Teens and Television: The Facts

One of the characteristics of marketing professionals that makes them so insufferably dim is their obsession with young people.

The fact that over 75% of the wealth of this country is in the hands of people over 50 makes absolutely no difference to them. The fact that young people have no money and are terrible customers means nothing.

They always give you the same answer: "Yeah, but our customers are growing old and where are our new customers going to come from?" As if people at 50 wear the same clothes, drive the same cars, and eat the same food they do at 17.

It's just another offshoot of the idiotic "lifetime value" delusion that assumes once you get a customer you have her for life.

Because of this obsession, the media habits of young people are especially fascinating to marketing people.

Every time I write something about the resiliency of TV, I get very predictable comments from knuckleheads who think they understand young people and want to explain their behaviors to me.

They tell me how Luddite dinosaurs like me just don't get it. They say that, sure TV is still popular with old farts, but young people have no interest in it and are spending their time with Facebook and YouTube and mobile devices and couldn't care less about TV.

Of course, their arguments usually turn out to be ad hominem nonsense with no data to confirm their assertions. But that never bothers them.

So, just to set these people straight, let's have a look at the facts about teen television usage as reported by Nielsen and The Los Angeles Times:
  • TV viewing is more popular than ever among teens
  • I'm going to repeat that. TV viewing is more popular than ever among teens 
  • Just for the heck of it, let's say it one more time. TV viewing is more fucking popular than ever among teens.
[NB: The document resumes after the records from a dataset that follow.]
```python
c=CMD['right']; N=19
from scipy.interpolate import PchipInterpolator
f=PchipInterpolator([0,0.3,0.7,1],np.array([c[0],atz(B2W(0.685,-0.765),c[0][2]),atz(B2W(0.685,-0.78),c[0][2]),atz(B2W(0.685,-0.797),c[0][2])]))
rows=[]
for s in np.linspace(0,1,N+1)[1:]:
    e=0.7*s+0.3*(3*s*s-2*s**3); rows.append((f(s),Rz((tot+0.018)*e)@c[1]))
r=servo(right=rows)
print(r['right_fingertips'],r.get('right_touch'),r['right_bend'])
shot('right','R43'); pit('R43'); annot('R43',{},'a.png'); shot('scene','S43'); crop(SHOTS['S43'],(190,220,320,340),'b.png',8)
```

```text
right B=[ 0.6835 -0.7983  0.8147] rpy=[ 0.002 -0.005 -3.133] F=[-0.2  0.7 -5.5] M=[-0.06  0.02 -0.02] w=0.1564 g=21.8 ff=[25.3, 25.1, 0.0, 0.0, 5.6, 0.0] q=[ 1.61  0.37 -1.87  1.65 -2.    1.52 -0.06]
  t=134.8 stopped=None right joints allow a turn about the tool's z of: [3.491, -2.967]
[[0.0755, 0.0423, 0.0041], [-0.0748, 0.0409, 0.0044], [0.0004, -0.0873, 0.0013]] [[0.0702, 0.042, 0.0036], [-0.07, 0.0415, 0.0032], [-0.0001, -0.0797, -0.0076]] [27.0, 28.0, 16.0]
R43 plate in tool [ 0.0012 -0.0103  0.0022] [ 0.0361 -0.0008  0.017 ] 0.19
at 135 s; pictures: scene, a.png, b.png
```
Any questions?
  • Teens watch about 4 hours of TV a day, on average 
  • TV viewing among teens is up an astonishing 33% in the past 8 years
According to Sanford C. Bernstein & Co. senior analyst Todd Juenger...
"...everybody over-reports usage of Internet and mobile video and under-reports usage of traditional television." 
Hmm...where have we heard that before?

Contrary to all the nonsense promulgated by web hustlers, not only are teens not abandoning television, but...
"So far teens are following historical patterns and in fact their usage of traditional TV is increasing," Juenger said.